In the Part 2 link is a IL-6 biomarker comparison of similarities between this study and our model clinical trial. What do you think?
Unlike either of those studies’ subjects, I haven’t stopped treatments. I might if I get enough confirmation that a life stage reset has been produced.
I probably didn’t make myself very clear. It does make sense to me to use percent of lifespan to correlate the RESULT of a therapy. However, how long the therapy needs to be applied to get comparable results is completely unanswered as far as I have been able to determine. But I’m guessing it is closer to metabolic rate than lifespan.
Yes, I agree. The value of lifespan comparisons would be in using the new human-rat relative epigenetic clock.
With IL-6 we got a rough idea of how our model clinical trial’s daily consumption of 117 μmol glucoraphanin by eating raw broccoli sprouts compares with the unknown Elixir treatment. Results between the studies were similar in that:
1. IL-6 levels improved during early treatments through rat Day 8 and human Day 70, respectively.
2. IL-6 levels continued decreasing shortly after treatments for 7 days (through rat Day 15) and 20 days (through human Day 90), respectively.
3. IL-6 levels rose after rat Day 15 and human Day 90, respectively, but were still significantly below Day 0 values at rat Day 95 and human Day 160.
Maybe if the trial’s coauthors reanalyzed samples with the human-rat relative epigenetic clock the picture of therapy times would become clearer. Since the trial subjects only had four samples, a future paired study that used this clock could provide better clarity.
We shall see. Methinks continuous oral consumption of broccoli sprouts vs. 4 intravenous hits every other day of Elixir is not the best comparison.
I should add that one of the targets of the Elixir Is the same as that of sulforaphane – nrf3. If the dosage were known to be optimal, then comparisons would perhaps be illuminating. In any event, your comparisons seem to hint that relative metabolic rates would be closer to required therapy times than relative lifespan. How fast epigenetic changes to the ARE promotor are accomplished would seem to be helpful but will be some time in coming.
I should also add that I am an old man with an old brain (79) who has never taken a course in biology. My suppositions should be judged in that context!
And finally? it might be useful to consider the comments of Akshay in Josh’s earlier blog on the Elixir. He reported that they first used herbal supplements in rats and did not see noticeable results until two months of treatment. I am not certain that the administration was oral, but I think it was because he referenced the problem of low bioavailability.
I have been taking a concoction of herbal nrf2 activators for about 4 months and will get some lab results in a couple of weeks. IL-6 is not available to me, but I will have hsCRP and some CBC ratios related to inflammation.
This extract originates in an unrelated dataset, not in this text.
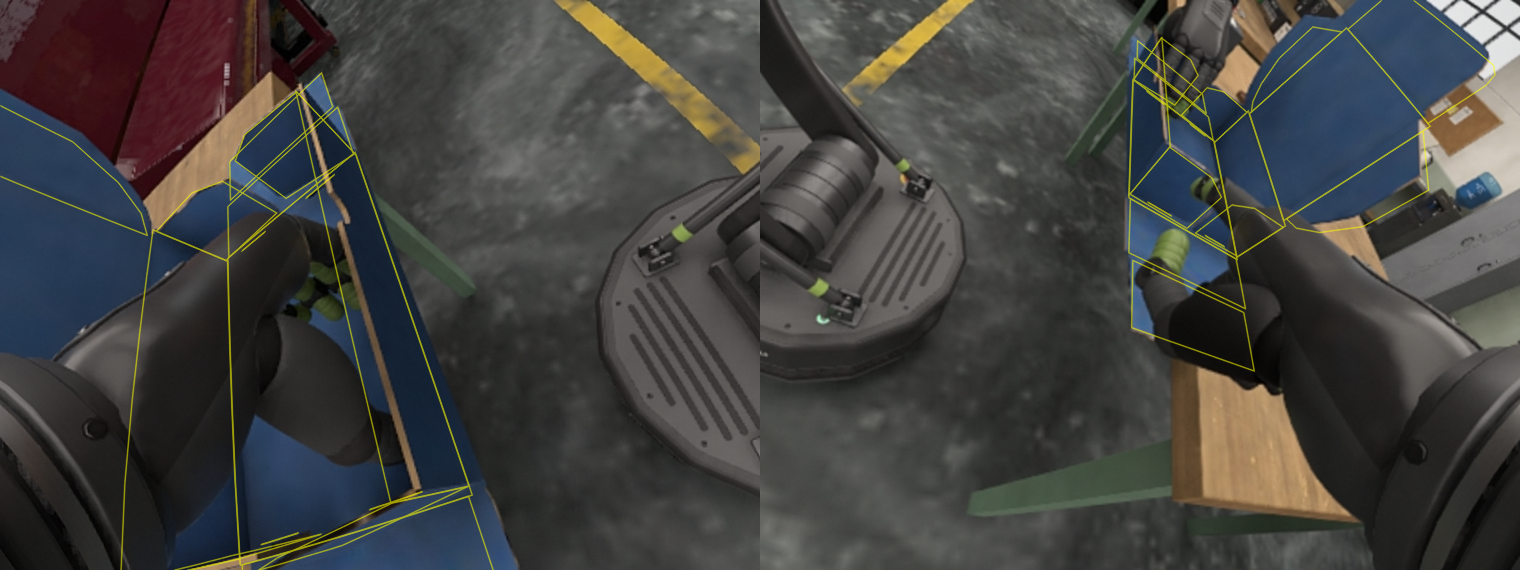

I’ll get back to you. How about via email?
Hi Wayne! Let me know if you want to do a guest blog post with your results.
First, I note a typo in an earlier comment. It should of course be nrf2 not nrf3.
I think I will have to pass on your kind offer of a guest blog. The number of data points I could muster and the extent of the controls are somewhat limited. I’d be happy to relate what I can to you, but it certainly wouldn’t warrant a blog. Thanks nonetheless.